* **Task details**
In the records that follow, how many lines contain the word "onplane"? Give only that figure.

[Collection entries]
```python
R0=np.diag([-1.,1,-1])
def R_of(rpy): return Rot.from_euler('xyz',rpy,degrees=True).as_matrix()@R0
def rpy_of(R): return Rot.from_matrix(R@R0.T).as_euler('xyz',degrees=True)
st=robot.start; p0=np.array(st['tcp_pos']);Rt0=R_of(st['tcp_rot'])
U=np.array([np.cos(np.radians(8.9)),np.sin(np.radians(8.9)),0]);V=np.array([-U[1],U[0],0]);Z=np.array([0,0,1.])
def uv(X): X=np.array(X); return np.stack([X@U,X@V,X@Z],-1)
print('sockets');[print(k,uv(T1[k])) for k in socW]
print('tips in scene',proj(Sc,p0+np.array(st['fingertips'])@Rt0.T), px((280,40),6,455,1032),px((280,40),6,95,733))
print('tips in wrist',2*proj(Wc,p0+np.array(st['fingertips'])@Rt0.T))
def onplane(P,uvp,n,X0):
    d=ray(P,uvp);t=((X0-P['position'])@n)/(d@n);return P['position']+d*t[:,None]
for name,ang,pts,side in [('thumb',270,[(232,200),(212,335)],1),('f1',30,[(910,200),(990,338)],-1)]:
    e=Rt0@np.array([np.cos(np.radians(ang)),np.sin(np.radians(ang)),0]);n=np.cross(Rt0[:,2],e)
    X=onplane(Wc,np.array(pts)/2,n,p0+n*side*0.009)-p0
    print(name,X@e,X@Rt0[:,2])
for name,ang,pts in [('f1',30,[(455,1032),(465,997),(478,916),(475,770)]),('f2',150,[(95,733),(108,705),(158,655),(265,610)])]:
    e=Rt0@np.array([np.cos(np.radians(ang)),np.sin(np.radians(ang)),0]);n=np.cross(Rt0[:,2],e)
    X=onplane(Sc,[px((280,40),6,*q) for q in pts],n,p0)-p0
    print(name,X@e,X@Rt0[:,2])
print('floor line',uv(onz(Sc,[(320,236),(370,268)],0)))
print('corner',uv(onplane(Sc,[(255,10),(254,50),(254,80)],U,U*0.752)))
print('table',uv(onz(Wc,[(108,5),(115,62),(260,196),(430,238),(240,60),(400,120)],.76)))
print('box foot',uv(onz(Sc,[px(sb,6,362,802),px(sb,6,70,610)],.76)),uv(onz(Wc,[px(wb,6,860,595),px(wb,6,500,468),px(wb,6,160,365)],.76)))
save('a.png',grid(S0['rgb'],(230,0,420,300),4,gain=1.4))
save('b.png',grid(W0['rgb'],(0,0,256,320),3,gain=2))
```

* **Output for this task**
4